04 - Brownies

196 68 0
                                    


Alvan menarik laci nakas dan mengambil sesuatu didalamnya, sebuah surat. Surat yang sudah ada didalam laci sejak dua hari yang lalu.

Dibukanya perlahan amplop surat berwarna coklat itu oleh Alvan, selanjutnya dia mulai membaca deretan kalimat yang tertulis rapi menggunakan tinta warna dark blue.

Assalamualaikum Bro.

Kapanpun dan dimanapun lo baca surat yang gue tulis ini, jangan pernah bosen. Karena lo pasti udah tau inti dari surat yang gue tulis ini, hehe.

Gue bener-bener titip Elina sama Lo. Jagain Nana seperti lo jaga orang yang lo sayang, bahkan kalau lo sayang sama Nana-pun gue dukung kok. Asalkan, jangan buat dia sakit hati. Inget ya, jangan buat dia sakit hati.

Buat dia nyaman curhat sama lo, buat dia curahin masalahnya sama lo.
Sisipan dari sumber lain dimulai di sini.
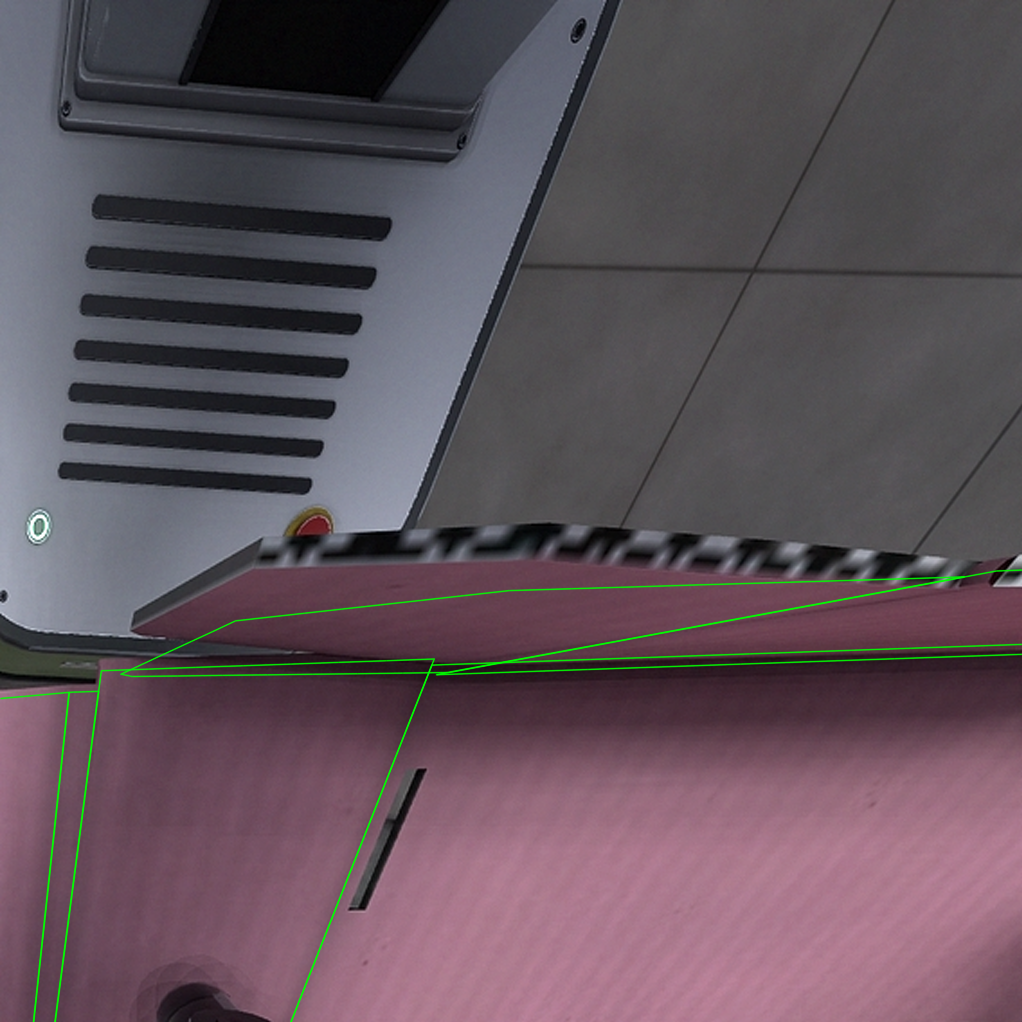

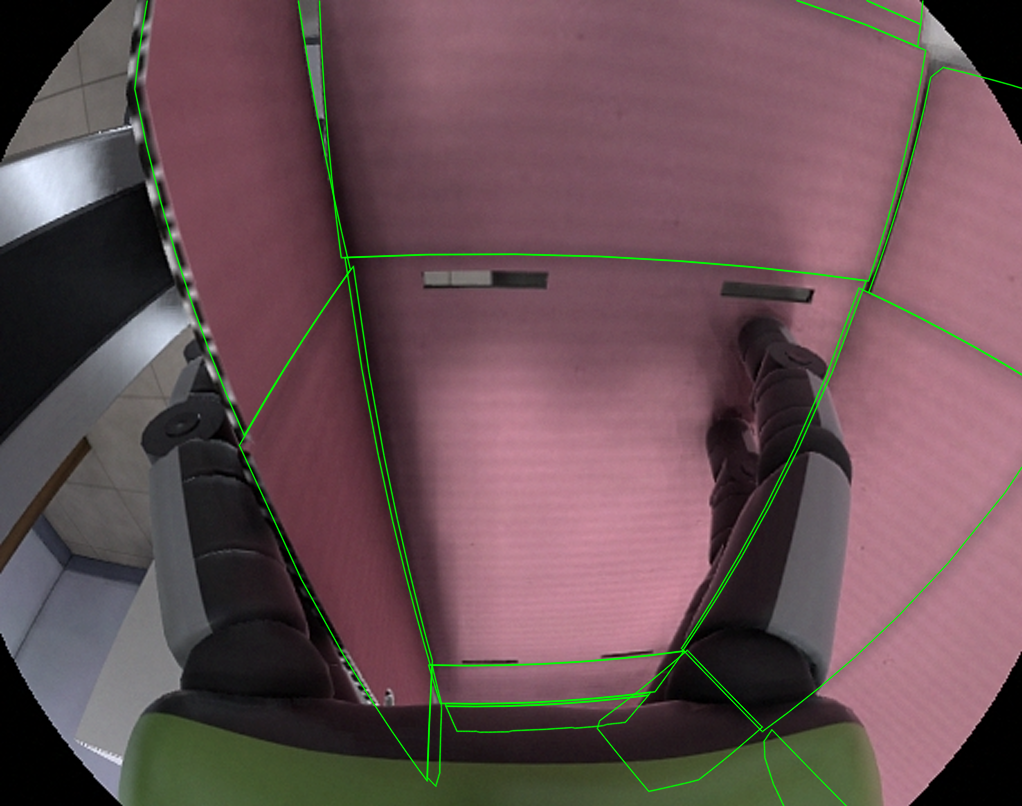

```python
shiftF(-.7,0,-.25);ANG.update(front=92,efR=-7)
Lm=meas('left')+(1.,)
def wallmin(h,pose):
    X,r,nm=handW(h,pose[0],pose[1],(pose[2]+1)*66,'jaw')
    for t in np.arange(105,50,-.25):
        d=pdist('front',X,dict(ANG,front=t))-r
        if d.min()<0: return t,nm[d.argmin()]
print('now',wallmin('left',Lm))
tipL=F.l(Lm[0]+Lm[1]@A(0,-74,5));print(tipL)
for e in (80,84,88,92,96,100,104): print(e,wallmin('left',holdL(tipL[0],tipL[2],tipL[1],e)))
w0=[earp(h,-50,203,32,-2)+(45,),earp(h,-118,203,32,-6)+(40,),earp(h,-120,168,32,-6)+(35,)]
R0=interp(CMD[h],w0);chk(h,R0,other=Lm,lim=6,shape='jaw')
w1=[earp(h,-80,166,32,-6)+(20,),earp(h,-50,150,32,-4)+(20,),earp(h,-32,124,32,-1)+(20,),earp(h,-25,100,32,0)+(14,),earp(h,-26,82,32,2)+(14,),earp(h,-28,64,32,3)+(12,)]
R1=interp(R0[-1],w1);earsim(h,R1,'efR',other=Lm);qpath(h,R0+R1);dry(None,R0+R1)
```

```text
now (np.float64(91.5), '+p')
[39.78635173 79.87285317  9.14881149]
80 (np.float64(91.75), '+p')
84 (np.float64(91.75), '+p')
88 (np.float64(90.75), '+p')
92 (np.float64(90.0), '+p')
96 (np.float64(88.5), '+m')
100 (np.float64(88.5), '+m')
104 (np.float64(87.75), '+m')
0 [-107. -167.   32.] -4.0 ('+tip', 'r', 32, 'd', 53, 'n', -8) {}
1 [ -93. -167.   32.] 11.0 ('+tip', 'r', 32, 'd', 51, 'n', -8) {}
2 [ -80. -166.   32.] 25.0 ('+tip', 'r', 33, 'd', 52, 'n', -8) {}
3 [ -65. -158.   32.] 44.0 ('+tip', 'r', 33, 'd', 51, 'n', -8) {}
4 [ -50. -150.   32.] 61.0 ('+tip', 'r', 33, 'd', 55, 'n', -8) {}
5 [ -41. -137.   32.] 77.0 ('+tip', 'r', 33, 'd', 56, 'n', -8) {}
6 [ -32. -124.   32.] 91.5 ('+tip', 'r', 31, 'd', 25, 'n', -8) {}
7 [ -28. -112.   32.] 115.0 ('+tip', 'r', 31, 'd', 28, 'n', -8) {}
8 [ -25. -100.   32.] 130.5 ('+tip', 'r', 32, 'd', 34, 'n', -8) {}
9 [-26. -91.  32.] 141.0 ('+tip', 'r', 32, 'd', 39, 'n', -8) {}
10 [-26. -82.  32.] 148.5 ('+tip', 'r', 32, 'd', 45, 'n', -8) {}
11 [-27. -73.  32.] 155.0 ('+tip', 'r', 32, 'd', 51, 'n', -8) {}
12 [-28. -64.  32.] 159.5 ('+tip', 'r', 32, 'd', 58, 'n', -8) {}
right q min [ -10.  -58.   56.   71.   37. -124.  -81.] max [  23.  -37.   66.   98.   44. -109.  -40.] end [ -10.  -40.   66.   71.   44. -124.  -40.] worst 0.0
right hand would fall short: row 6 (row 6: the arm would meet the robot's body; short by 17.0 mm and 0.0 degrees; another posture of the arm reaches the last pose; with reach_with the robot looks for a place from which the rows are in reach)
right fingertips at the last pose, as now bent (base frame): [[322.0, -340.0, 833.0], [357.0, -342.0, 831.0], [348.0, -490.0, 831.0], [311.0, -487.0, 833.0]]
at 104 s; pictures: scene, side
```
Gue tau, dia pasti selalu nyimpen masalah sendiri semenjak gue ninggalin dia.

Jangan pernah lo kasih tau Nana kalau gue ada disini, janji. Lo bisa dipercaya kan bro? Bisa lah pasti

Oh ya, Btw. Gue tunggu lo kesini, gue kangen lo disini. Kapan-kapan lo kesini dong bro, kalau bisa secepatnya ya kesini. Gue kangen berat nih sama lo

Salam kangen,
sahabat paling ganteng

Alvan menghembuskan napasnya pelan, lalu melipat surat itu kembali dan memasukkannya kedalam laci nakas.

"Gue juga kangen sama lo," gumamnya sembari menatap kosong kebawah, ke sepatu converse hitam yang dia pakai.

Dia menghembuskan napas lagi, lalu mulai beranjak dari kasur. Berdiri di depan kaca lemari yang memantulkan tampilan dirinya.

Ini sudah seminggu dirinya bersekolah di SMA Buana, namun Elin belum kunjung bisa dia dekati. Sebenarnya dia bisa mendekati gadis itu, hanya saja gadis itu yang selalu menghindar.

Apa caranya mendekati Elin salah?

Bagaimana cara dia bisa membuat gadis itu nyaman dengan waktu yang singkat?

"Gue pelet aja tuh cewek," kata Alvan dengan asal didepan kaca.

Sadar dengan yang diucapkannya, dia menepuk mulutnya sendiri, "atagfirullah ngomong apaan sih gue," dia menggelengkan kepala merasa bodoh.

Ketukan pintu kamarnya membuat cowok itu menoleh, "masuk."

"Gantengnya cucu omah," ucap Santi kagum, menatap Alvan yang sedang menyisir rambut.

Alvan terkekeh melihat pantulan omahnya di cermin. Wanita tua tersebut duduk di tepi kasur Alvan sembari mengeratkan cardigan rajutnya sebab merasa suhu kamar Alvan terlalu dingin.

"Omah kedinginan ya?" Tanya Alvan yang hanya di tanggapi senyuman oleh Santi.

Alvan berjalan mengambil remote AC di atas meja belajar sekaligus mengambil tas sekolahnya. Selesai dia menurunkan suhu AC, dia berjalan mendekat ke Santi dan duduk di samping wanita yang sudah beruban banyak itu.

"Omah kok ke kamar Alvan, bukannya sarapan," ucap Alvan sambil merangkul Santi.

Santi tersenyum, raut wajah keriputnya semakin terlihat kala wanita tua itu menarik kedua sudut bibirnya keatas.

"Omah tungguin kamu di bawah kamunya nggak turun-turun, omah kira kamu belum bangun," jawab Santi. Tangan keriputnya terangkat mengelus punggung cucunya.

Alvan tersenyum, lalu dia beranjak dan mengambil kunci mobil di atas nakas, "yaudah ayo turun omah, Alvan udah laper nih mau sarapan," ucap Alvan sambil mengelus perutnya.